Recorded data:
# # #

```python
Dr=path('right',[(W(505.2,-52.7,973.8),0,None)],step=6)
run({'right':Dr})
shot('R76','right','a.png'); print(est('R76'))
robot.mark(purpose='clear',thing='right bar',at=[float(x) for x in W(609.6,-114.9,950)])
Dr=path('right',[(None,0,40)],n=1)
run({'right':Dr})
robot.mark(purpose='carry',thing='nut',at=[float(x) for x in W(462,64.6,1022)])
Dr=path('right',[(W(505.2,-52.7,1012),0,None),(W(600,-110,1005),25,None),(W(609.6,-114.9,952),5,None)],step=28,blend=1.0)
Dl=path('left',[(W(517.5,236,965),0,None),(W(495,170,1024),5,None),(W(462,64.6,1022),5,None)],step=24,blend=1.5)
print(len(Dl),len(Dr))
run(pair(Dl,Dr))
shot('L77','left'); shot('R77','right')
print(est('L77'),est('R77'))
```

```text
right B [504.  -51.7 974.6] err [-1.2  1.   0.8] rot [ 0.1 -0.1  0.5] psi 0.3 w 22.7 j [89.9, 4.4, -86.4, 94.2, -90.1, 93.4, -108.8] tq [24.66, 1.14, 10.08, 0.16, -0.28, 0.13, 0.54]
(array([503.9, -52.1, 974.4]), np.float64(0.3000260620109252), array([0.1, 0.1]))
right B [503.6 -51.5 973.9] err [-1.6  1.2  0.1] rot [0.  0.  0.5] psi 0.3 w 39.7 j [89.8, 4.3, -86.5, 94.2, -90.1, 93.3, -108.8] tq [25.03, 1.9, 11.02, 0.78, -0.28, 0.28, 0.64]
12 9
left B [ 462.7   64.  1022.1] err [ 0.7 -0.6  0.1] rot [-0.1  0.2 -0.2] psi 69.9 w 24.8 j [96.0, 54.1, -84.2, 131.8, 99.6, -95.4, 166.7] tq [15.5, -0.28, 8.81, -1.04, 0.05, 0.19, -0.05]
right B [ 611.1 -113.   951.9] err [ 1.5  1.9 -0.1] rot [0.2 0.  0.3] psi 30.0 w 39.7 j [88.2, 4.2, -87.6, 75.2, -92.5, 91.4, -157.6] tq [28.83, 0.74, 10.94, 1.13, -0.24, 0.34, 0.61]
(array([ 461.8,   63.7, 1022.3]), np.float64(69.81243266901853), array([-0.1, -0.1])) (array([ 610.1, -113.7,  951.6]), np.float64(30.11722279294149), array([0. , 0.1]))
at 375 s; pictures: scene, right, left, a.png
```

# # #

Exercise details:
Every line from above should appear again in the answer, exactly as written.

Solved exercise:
```python
Dr=path('right',[(W(505.2,-52.7,973.8),0,None)],step=6)
run({'right':Dr})
shot('R76','right','a.png'); print(est('R76'))
robot.mark(purpose='clear',thing='right bar',at=[float(x) for x in W(609.6,-114.9,950)])
Dr=path('right',[(None,0,40)],n=1)
run({'right':Dr})
robot.mark(purpose='carry',thing='nut',at=[float(x) for x in W(462,64.6,1022)])
Dr=path('right',[(W(505.2,-52.7,1012),0,None),(W(600,-110,1005),25,None),(W(609.6,-114.9,952),5,None)],step=28,blend=1.0)
Dl=path('left',[(W(517.5,236,965),0,None),(W(495,170,1024),5,None),(W(462,64.6,1022),5,None)],step=24,blend=1.5)
print(len(Dl),len(Dr))
run(pair(Dl,Dr))
shot('L77','left'); shot('R77','right')
print(est('L77'),est('R77'))
```

```text
right B [504.  -51.7 974.6] err [-1.2  1.   0.8] rot [ 0.1 -0.1  0.5] psi 0.3 w 22.7 j [89.9, 4.4, -86.4, 94.2, -90.1, 93.4, -108.8] tq [24.66, 1.14, 10.08, 0.16, -0.28, 0.13, 0.54]
(array([503.9, -52.1, 974.4]), np.float64(0.3000260620109252), array([0.1, 0.1]))
right B [503.6 -51.5 973.9] err [-1.6  1.2  0.1] rot [0.  0.  0.5] psi 0.3 w 39.7 j [89.8, 4.3, -86.5, 94.2, -90.1, 93.3, -108.8] tq [25.03, 1.9, 11.02, 0.78, -0.28, 0.28, 0.64]
12 9
left B [ 462.7   64.  1022.1] err [ 0.7 -0.6  0.1] rot [-0.1  0.2 -0.2] psi 69.9 w 24.8 j [96.0, 54.1, -84.2, 131.8, 99.6, -95.4, 166.7] tq [15.5, -0.28, 8.81, -1.04, 0.05, 0.19, -0.05]
right B [ 611.1 -113.   951.9] err [ 1.5  1.9 -0.1] rot [0.2 0.  0.3] psi 30.0 w 39.7 j [88.2, 4.2, -87.6, 75.2, -92.5, 91.4, -157.6] tq [28.83, 0.74, 10.94, 1.13, -0.24, 0.34, 0.61]
(array([ 461.8,   63.7, 1022.3]), np.float64(69.81243266901853), array([-0.1, -0.1])) (array([ 610.1, -113.7,  951.6]), np.float64(30.11722279294149), array([0. , 0.1]))
at 375 s; pictures: scene, right, left, a.png
```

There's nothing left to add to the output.